- Poster
- Directed by: Ashok Roy
- Written by: S. M. Abbas Dhruva Chatterjee Tarun Ghosh
- Produced by: N.N. Sippy
- Starring: Shashi Kapoor Mumtaz Asrani Danny Denzongpa
- Cinematography: K.H. Kapadia
- Edited by: Waman B. Bhosle Gurudutt Shirali
- Music by: Ravindra Jain
- Production companies: Chandivali Studio Filmalaya Studio Filmistan Studio K. Asif Studios
- Distributed by: N.N. Sippy Productions Ultra Distributors
- Release date: 18 March 1974;
- Country: India
- Language: Hindi
- Box office: ₹3 crore (Nett)

= Chor Machaye Shor =

Chor Machaye Shor is a 1974 Indian Hindi-language film directed by Ashok Roy and produced by N. N. Sippy. The film stars Shashi Kapoor, Mumtaz, Danny Denzongpa, Madan Puri, Asrani and Asit Sen in main roles. The music is by Ravindra Jain. Asrani earned a Filmfare nomination for best performance in a comic role, the only nomination for the film. The film became a "superhit" and earned the second spot at the box office in 1974. It was filmed at the Pratapgad fort in Maharashtra.

Producer (N. N. Sippy), cast (Shashi Kapoor, Danny Denzongpa, Asrani, Madan Puri) and music composer (Ravindra Jain) teamed up again for Fakira (1976), which also became a box office hit.

"Le Jayenge, Le Jayenge Dilwale Dulhaniya Le Jayenge" is a very popular song from the film which Dilwale Dulhania Le Jayenge (1995) later adopted it as its film title. The film was remade in Telugu as Bhale Dongalu (1976).

==Plot==

Vijay Sharma (Shashi Kapoor), an engineer, is in love with a rich girl Rekha (Mumtaz). Rekha's father disapproves because Vijay is not wealthy and arranges her to marry the son of an evil politician (Madan Puri). Rekha's father and the politician frame Vijay for a crime that he didn't commit, and he goes to jail. There, Vijay becomes friends with three other prisoners and all four escape from the jail.

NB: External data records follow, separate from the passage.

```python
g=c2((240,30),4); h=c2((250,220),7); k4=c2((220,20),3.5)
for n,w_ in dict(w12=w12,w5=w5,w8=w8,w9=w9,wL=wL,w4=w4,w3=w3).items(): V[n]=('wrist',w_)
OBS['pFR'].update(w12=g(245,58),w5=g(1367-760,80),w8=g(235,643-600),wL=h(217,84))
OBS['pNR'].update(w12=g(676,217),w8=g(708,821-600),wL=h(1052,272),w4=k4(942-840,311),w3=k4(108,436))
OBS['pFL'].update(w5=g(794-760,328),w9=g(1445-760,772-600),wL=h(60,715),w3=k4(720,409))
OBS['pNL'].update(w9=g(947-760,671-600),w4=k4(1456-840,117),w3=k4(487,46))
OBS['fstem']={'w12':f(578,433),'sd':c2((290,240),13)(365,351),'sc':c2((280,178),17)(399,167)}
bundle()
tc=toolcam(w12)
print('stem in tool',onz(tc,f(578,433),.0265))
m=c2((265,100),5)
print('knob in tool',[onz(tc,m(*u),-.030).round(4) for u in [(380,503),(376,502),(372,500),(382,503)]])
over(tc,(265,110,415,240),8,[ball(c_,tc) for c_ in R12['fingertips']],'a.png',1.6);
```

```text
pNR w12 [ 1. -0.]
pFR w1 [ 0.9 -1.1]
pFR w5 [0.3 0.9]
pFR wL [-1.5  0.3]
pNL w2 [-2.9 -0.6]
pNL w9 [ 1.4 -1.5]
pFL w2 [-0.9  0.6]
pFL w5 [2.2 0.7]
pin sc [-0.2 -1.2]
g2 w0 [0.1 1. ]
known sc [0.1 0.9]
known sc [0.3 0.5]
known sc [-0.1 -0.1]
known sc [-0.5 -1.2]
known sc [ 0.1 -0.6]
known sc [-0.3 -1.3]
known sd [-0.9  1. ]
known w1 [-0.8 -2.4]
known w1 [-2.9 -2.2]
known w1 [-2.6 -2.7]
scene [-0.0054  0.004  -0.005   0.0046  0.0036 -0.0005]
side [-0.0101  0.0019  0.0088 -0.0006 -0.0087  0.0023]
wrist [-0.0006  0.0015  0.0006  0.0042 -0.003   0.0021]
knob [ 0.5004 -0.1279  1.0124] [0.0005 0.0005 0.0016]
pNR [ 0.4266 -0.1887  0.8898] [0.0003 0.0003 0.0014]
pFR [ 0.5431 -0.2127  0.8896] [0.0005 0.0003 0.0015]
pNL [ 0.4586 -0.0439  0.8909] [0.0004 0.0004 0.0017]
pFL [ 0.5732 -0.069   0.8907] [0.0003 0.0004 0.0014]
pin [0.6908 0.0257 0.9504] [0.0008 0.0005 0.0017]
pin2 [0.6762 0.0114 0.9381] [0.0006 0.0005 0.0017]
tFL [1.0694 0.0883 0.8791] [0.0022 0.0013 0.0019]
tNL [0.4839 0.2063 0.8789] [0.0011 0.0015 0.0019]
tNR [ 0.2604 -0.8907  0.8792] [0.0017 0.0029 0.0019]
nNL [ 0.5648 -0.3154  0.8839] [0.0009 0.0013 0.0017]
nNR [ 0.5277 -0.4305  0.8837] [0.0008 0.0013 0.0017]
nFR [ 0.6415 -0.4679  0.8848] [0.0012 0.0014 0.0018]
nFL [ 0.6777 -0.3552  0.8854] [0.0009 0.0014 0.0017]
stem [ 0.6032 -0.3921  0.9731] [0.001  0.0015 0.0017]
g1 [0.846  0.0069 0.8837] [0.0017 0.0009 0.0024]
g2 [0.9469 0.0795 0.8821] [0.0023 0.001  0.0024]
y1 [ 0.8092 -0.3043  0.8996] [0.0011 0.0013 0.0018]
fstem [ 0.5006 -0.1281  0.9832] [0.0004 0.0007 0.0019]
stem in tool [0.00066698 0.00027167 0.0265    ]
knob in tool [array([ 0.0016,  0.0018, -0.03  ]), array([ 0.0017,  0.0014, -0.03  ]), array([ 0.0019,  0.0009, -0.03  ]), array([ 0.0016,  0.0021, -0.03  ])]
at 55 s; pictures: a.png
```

Vijay reconnects with Rekha and they all go to save a small village Shantinagar, being terrorized by the evil politicians and bandits. The evil politician is arrested. Vijay and his prisoner friends go back to jail. Rekha's father feels remorse and accepts Vijay as his future son-in-law. The film ends on an optimistic note hinting that prison sentences of all four will be shortened.

==Cast==
- Shashi Kapoor as Vijay Sharma
- Mumtaz as Rekha
- Madan Puri as Seth Jamunadas
- Danny Denzongpa as Raju Ustad
- Asrani as Bhalua
- Meena T as Chandramukhi
- Tarun Ghosh as Kalua
- Kamal Kapoor as Jagdish, Rekha,s father
- Asit Sen as Thanedar
- Chaman Puri as Mukhiya
- Sajjan as Amritlal
- Moolchand
- Sajjan
- Ram Mohan
- Uma Dutt
- Chandrima Bhaduri
- Shyam Kumar
- Master Chintu
- Hangama

==Soundtrack==
The song of this movie was composed by the late Ravindra Jain. This was his third movie as music director. The lyrics of "Le Jayenge, Le Jayenge Dilwale Dulhaniya Le Jayenge" and "Ek Dal Par Tota Bole, Ek Dal Par Maina" were written by Inderjeet Singh Tulsi. The remaining were written by Ravindra Jain. 'Ek Dal Par Tota Bole' was shot in Mahabaleshwar and the 'elephant head point' is seen in the background.

| No. | Title | Singer(s) | Length |
|---|---|---|---|
| 1. | "Le Jayenge, Le Jayenge Dilwale Dulhaniya Le Jayenge" | Kishore Kumar, Asha Bhosle |  |
| 2. | "Ghunghroo Ki Tarah" | Kishore Kumar |  |
| 3. | "Agre Se Ghaghro Manga De" | Asha Bhosle |  |
| 4. | "Ek Dal Par Tota Bole, Ek Dal Par Maina" | Lata Mangeshkar, Mohammad Rafi |  |
| 5. | "Paon Mein Dori, Dori Mein Ghunghroo" | Mohammad Rafi, Asha Bhosle |  |

== Legacy ==
The title of the 1995 blockbuster film Dilwale Dulhaniya Le Jayenge, was inspired by the song "Le Jayenge, Le Jayenge Dilwale Dulhania Le Jayenge" from this film.